Given that in the past, transactions at WLAs — set up by licensed non-bank entities — were already 25-35 per cent lower than in bank ATMs, the further fall in transactions can push WLAs over the brink.

“Even before the lockdown, low transactions had been a persisting challenge for WLAs, which have not been able to break even at the current level of interchange fee,” said a CATMi spokesperson. “The lockdown has worsened the situation, which could take a long time to return to normalcy. Unless the RBI intervenes and offers some relief, many WLA operators may be forced to shut shop.”

The RBI has granted licences to non-bank entities to set up WLAs with the aim of expanding the reach of ATMs in semi-urban and rural areas, where banks are not able to put up ATMs. However, the low volume of transactions in rural areas, high fixed costs and low interchange fee (that a bank pays to the entity that maintains the ATM) have weighed on the financial health of WLAs.

The lockdown that has led to a steep fall in transactions has made matters worse. Given that the chunk of the cost of running an ATM is fixed in nature, the abysmal level of activity now threatens the survival of WLAs that have been a key source of access to cash for the poor in rural areas.

Not breaking even

About 70-75 per cent of the cost of running an ATM is fixed in nature, pertaining to rent, power, connectivity charges etc. These costs are incurred irrespective of the volume of transactions. The interest cost paid by WLA operators for borrowing cash from banks to deploy in ATMs is the key variable cost, which varies depending on the level of activity at the ATM.

Given that chunk of the costs are fixed, a sharp fall in transactions at the existing level of interchange fee has resulted in huge losses for WLA operators, for whom ATM services is the main line of business.

Currently the interchange fee is set at ₹15 per transaction by the RBI.

“In a normal situation the average transactions in WLAs are about 70-75 per machine per day, which are far below the 110-120 transactions per day in a bank ATM. Hence, even before the lockdown, WLAs were not able to break even with the level of transactions. With the number of transactions falling by a steep 50 per cent during the lockdown, the losses have only widened for WLAs,” explained a CATMi official.

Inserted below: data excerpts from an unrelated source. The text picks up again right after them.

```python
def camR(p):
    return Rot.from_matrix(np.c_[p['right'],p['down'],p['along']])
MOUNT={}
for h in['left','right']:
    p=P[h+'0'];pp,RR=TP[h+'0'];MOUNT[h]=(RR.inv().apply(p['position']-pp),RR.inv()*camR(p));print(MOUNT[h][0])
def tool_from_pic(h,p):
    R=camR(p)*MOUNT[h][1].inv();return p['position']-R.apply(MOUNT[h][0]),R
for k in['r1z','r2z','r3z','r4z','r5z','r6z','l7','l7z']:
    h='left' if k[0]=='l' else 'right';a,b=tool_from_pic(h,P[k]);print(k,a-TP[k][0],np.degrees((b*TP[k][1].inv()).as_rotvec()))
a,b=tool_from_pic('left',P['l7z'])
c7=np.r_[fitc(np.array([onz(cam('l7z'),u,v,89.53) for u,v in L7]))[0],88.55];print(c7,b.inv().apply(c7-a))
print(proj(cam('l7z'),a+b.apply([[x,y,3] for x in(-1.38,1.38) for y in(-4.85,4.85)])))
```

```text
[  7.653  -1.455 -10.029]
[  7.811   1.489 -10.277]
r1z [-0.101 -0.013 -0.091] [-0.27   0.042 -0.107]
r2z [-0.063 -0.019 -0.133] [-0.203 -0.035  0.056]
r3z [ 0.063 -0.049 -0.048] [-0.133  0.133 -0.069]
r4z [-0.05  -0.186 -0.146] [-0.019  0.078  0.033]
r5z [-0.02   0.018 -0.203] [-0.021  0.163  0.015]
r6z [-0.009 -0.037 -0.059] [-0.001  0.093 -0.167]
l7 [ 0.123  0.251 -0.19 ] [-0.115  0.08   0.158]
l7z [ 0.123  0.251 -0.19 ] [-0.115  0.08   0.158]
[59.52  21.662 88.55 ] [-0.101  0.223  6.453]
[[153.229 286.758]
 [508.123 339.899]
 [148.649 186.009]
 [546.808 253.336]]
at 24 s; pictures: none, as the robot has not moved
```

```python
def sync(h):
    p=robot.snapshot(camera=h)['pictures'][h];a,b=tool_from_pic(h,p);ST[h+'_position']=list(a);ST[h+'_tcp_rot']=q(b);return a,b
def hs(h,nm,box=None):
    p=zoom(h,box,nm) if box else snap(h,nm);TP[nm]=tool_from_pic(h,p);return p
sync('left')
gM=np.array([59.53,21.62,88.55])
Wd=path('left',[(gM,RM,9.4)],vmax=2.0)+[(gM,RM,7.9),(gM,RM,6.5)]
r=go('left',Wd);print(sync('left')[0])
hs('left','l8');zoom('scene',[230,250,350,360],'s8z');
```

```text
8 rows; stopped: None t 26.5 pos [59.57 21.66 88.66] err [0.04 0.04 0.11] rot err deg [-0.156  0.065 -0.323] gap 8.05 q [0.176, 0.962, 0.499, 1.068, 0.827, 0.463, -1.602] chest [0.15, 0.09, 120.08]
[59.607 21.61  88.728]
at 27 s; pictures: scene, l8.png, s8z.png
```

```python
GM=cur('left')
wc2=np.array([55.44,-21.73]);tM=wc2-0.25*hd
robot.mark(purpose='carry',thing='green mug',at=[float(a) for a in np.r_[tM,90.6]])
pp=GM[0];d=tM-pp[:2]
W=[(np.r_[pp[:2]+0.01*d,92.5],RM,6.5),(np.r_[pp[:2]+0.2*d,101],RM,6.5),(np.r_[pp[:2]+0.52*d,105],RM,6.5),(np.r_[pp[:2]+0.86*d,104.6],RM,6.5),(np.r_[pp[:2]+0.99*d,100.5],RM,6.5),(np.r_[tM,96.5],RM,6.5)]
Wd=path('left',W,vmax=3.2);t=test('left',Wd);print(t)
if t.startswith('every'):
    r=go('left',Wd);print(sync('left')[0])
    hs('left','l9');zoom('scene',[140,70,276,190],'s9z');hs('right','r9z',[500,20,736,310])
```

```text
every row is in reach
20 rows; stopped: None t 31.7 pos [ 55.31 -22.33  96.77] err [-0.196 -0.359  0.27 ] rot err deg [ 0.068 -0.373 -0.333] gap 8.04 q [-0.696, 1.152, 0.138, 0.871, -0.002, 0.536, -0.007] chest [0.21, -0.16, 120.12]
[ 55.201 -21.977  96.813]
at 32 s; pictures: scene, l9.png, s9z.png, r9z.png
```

In the June 2019 monetary policy, the RBI had announced the constitution of a committee to review the ATM interchange fee structure. The recommendations of the committee are yet to be made public or implemented.

As of December 2019, there were 10,852 WLAs in rural areas and 7,133 WLAs in semi-urban areas. WLAs in semi-urban and rural areas constitute about 80 per cent of the total WLAs in the country. The fact that the majority of the WLAs is located in these remote areas is a key reason for the low volume of transactions.

Lower uptime

One of the key reasons for the drop in transactions, evidently, is the restriction in movement of people during the lockdown. But aside from the customer-led slowdown in activity at ATMs, lower uptime in ATMs has also compounded the issue. Uptime essentially is the time when the ATM is available and running to complete a transaction.

The uptime for WLAs, which was at about 85.8 per cent before the lockdown (according to CATMi), has fallen notably to 73.5 per cent after the lockdown. The fall is due to several reasons.

“One, there are issues with moving spare parts for ATMs within the States and inter-State. The logistics issues are graver in rural areas. Add to that most of the WLAs operate on VSAT connection. Issues in connectivity require engineers to rectify the problem, which is also a challenge currently,” said Rustom Irani, MD, Hitachi Payment Services, a WLA operator.

Two, the non-availability of cash has left many ATMs in rural areas high and dry. WLAs have tied up with various banks for sourcing cash. But with the banks themselves facing logistics issues to transport cash to their ATMs in rural areas, providing currency to WLAs has been a challenge.

Post demonetisation WLAs had faced similar challenges and the RBI had allowed them to source cash from retail outlets; this provision was withdrawn in March last year. The RBI instead allowed WLAs to draw cash directly from its currency chests. “But during the lockdown, transporting from currency chests is a big challenge, particularly in rural areas. Hence WLAs have to grapple with either non-availability of cash or sourcing currency at a high cost. The RBI should consider allowing WLAs to source cash from retail outlets, which can help reduce the ATM downtime,” said Irani.